Олечка, Оля, ау, просыпайся скорей. Телеграмма!
ДАМА С СОБАЧКОЙ
Сибирские горки хороши в море зеленого. Среди скромных, неброских осиновых платочков и наивного, нежного простоволосья берез синяя удаль гордо стоящих елей, молодцевато пасущих лиственные бабьи стада, гвардейцем делает любого путешественника мужского пола.
- Она сказала, что это очень древний славянский корень, который восходит к слову хвоя, колючка, игла, понимаешь? - быстро шепчет мальчишка, в такт с неровностями заезженного тракта то растягивая, то сжимая гармошку гласных.
- Это в университете проходят? - подхватывает ритм сосед.
- Нет, ты что... - с легкостью, свойственной бесхребетным, задорно посвистывавший спуск становится астматоидным подъемом, в хвосте "Икаруса" звереет, порвать ремни, перекусить болты пытается в очередной раз несвободный механизм. Закончить фразу уже положительно невозможно.
- Она в ..ниге ...чла ...
- ..акой?
- Немецкой, - за перегибом дороги открывается нестиранная лента полотна, полого огибающего шапку рощи. После поворота мальчики встанут и, как юнги от бизани к фоку, начнут пробираться вдоль сидений, ширясь и искажаясь в капитанских зеркалах водителя.

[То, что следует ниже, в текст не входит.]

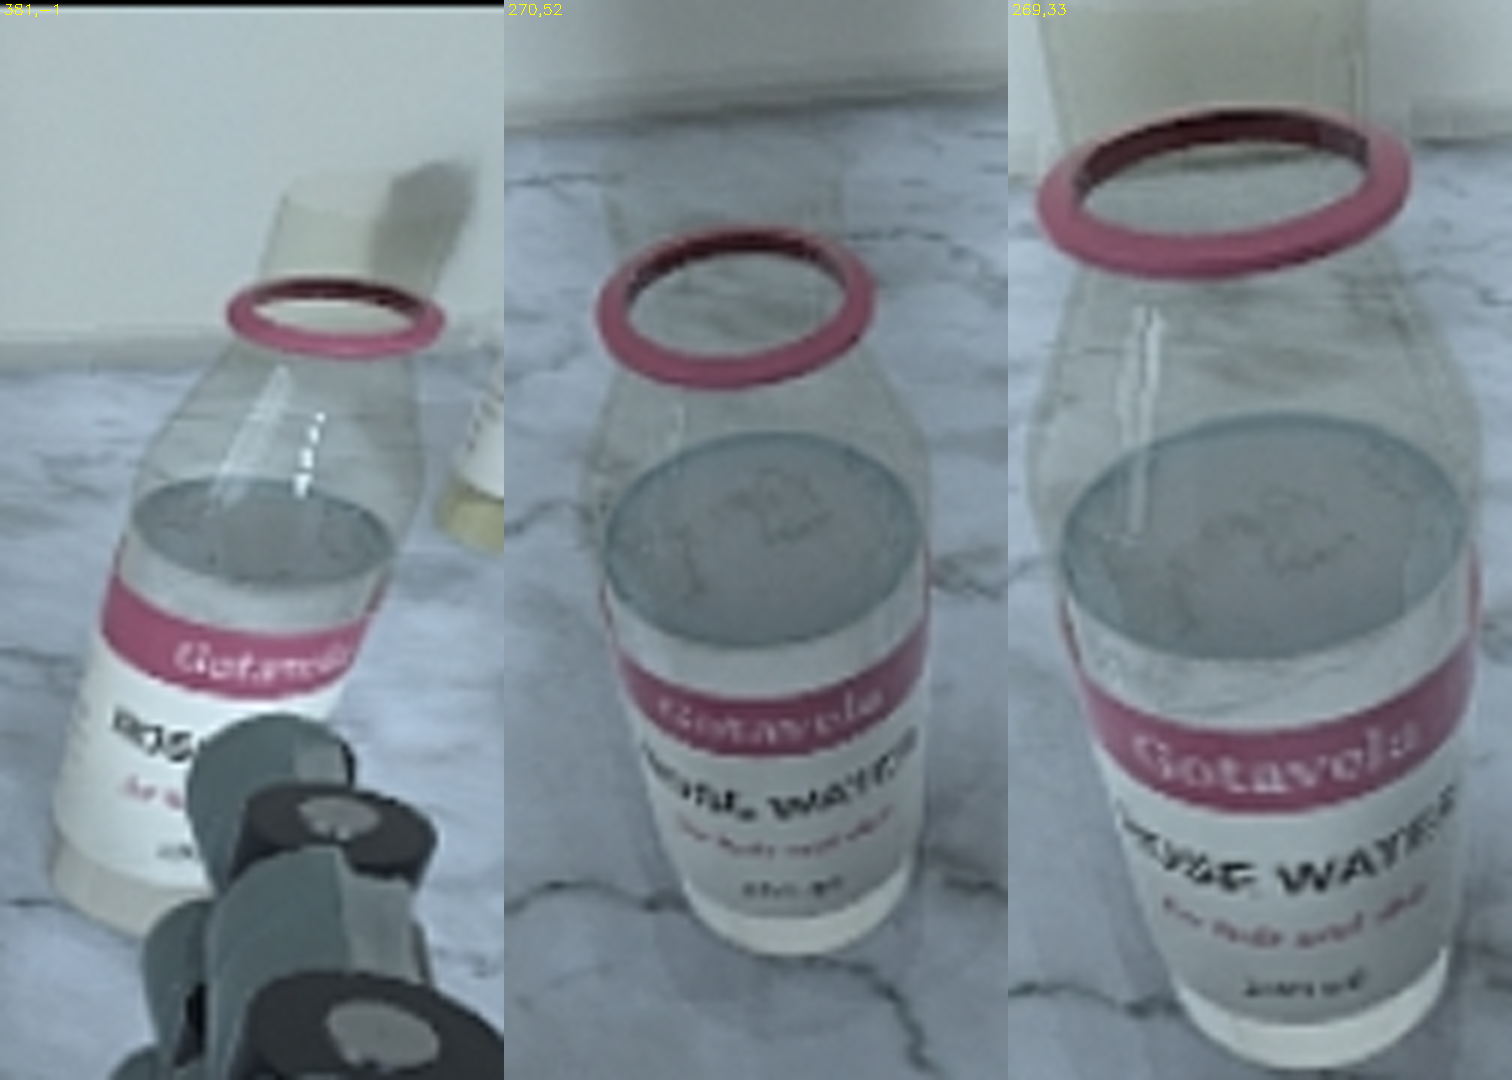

- Остановите, пожалуйста, у столбов.
Направо от шоссе в направлении, указанном художественным центнером стрелки "Кедрач", утекает вверх по холму под вечнозеленые кроны слюдяной ручеек выгоревшего асфальта. На мелких камешках обочины ждут каблуков стрекозы неодушевленной пыли.
Если двинуться по прямой, подняться, спуститься, обогнуть безнадежно лежащую рельсу шлагбаума, слиться с кособокой тенью котельной, а затем сбежать по бетоным ступенькам, можно увидеть за стеклом столовским экспонаты этого сезона, вооруженные казенным алюминием.
Мимо зубов ужинающего общества проплыть и за углом показать ему язык. Но это глупо, а мальчики настроены серьезно, по-военному, и потому сразу за воротами уходят боковой тропкой по лестнице корней под смолистые ветви.
Первым шагает блондин в короткой курточке и тряпичных джинсах, его мама работает в этом самом доме отдыха "Кедрач" врачом и он, конечно, рискует куда больше второго, довольно крепкого на вид, чернявого с редкими ниточками нагловатых усиков, шевелящихся над губой.